Zhongyue Industrial (Shanghai) Co., Ltd. has built a laboratory for filter element verification, which can provide comprehensive testing and verification services for pharmaceutical, food, beverage and filter manufacturers, as well as accurate filtration scheme and documents conforming to regulatory requirements.

The specific verification contents are as follows:

Note: √ indicates that the number of validation items is selected according to the drug production management standard (revised in 2010)

Filter performance verification service items:

1. Viability of bacteria

To confirm the survival of challenge microorganisms in the drug under process conditions, so as to determine the reasonable bacterial challenge method. It includes non bactericidal products, neutral bactericidal products and bactericidal products.

2. Product wetting integrity

Determine the forward flow, pressure holding test and bubble point test values of a specific product after wetting at a specified temperature.
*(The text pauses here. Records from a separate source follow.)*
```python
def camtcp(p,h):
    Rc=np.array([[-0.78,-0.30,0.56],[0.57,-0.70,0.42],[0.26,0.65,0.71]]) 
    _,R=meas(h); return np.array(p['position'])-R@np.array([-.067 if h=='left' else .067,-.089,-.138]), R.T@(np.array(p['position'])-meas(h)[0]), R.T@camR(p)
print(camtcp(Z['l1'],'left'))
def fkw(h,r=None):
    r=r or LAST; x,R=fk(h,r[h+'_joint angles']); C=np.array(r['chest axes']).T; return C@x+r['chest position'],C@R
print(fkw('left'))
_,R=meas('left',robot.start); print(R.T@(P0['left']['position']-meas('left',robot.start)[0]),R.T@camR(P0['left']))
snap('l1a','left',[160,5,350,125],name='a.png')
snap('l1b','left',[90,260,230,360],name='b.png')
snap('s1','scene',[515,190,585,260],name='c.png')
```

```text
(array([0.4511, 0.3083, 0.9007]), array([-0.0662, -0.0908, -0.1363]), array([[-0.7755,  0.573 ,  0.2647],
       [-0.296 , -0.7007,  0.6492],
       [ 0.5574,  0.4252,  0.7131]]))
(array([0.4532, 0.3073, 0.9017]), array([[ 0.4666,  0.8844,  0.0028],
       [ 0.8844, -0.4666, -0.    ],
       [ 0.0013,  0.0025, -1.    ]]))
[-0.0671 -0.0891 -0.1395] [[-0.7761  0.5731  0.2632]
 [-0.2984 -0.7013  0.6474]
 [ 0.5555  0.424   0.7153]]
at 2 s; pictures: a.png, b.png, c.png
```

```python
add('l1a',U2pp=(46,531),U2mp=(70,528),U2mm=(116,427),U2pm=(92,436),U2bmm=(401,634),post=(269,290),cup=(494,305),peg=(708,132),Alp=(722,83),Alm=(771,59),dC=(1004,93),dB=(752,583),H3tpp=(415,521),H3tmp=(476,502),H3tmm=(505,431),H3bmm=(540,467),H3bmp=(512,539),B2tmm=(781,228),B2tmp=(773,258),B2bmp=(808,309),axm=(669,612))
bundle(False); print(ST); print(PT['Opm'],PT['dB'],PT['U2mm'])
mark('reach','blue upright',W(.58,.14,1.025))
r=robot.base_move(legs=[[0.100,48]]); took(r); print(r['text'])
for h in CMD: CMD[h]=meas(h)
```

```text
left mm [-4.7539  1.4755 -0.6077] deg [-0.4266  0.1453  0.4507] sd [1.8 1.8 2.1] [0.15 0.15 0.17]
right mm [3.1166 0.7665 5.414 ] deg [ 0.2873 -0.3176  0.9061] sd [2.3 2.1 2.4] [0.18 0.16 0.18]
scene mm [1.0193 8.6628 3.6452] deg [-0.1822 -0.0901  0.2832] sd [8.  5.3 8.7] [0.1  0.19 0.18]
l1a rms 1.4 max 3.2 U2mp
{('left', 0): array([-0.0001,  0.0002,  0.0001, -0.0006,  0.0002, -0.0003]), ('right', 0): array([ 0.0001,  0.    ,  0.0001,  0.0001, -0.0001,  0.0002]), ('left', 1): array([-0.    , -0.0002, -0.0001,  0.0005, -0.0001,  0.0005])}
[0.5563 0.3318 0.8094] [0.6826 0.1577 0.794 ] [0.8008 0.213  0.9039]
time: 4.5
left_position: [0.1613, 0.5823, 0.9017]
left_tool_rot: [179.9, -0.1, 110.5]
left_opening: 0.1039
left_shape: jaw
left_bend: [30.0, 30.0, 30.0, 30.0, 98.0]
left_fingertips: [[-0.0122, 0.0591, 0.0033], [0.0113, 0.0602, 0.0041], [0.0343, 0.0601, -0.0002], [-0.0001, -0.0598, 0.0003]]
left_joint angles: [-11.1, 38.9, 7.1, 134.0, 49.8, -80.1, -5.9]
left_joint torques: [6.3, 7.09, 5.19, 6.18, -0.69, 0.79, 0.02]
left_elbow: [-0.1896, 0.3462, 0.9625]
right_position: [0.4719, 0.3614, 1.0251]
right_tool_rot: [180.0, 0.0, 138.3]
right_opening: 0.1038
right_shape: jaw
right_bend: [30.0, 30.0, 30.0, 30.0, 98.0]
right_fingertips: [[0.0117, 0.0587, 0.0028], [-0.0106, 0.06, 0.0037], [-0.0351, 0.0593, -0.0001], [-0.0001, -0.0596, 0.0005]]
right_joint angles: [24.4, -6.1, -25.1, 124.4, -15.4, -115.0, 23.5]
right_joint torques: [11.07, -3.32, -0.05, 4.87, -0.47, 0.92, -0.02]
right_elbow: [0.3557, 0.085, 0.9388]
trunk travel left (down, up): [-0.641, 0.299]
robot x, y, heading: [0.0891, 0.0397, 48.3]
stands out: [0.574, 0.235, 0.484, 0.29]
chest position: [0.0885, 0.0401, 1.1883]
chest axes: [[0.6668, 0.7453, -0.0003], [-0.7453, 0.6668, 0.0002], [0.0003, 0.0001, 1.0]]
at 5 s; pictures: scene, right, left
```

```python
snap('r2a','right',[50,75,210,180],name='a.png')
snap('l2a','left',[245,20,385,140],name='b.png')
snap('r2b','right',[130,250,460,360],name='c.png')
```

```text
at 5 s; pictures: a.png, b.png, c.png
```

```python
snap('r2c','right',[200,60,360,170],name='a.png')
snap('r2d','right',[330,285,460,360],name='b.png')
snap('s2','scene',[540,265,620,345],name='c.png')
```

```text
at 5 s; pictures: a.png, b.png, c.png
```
3. Bacterial challenge test

According to the standard of ASTM f838, the membrane or filter was challenged with the bacterial liquid with an effective filtration area of not less than 107 CFU / cm2 to verify the microbial retention capacity of the membrane or filter under specific conditions. Different kinds of bacteria were selected for different pore sizes to challenge.

4. Chemical compatibility

Under specific process conditions, the changes of appearance and physical properties, bubble point and diffusion flow of the filter were tested to verify the cross change between filter and process fluid.

5. Dissolved matter

The dissolved matter, extract or extract is directly expressed as the quantitative and qualitative analysis of "nonvolatile residue (NVR)".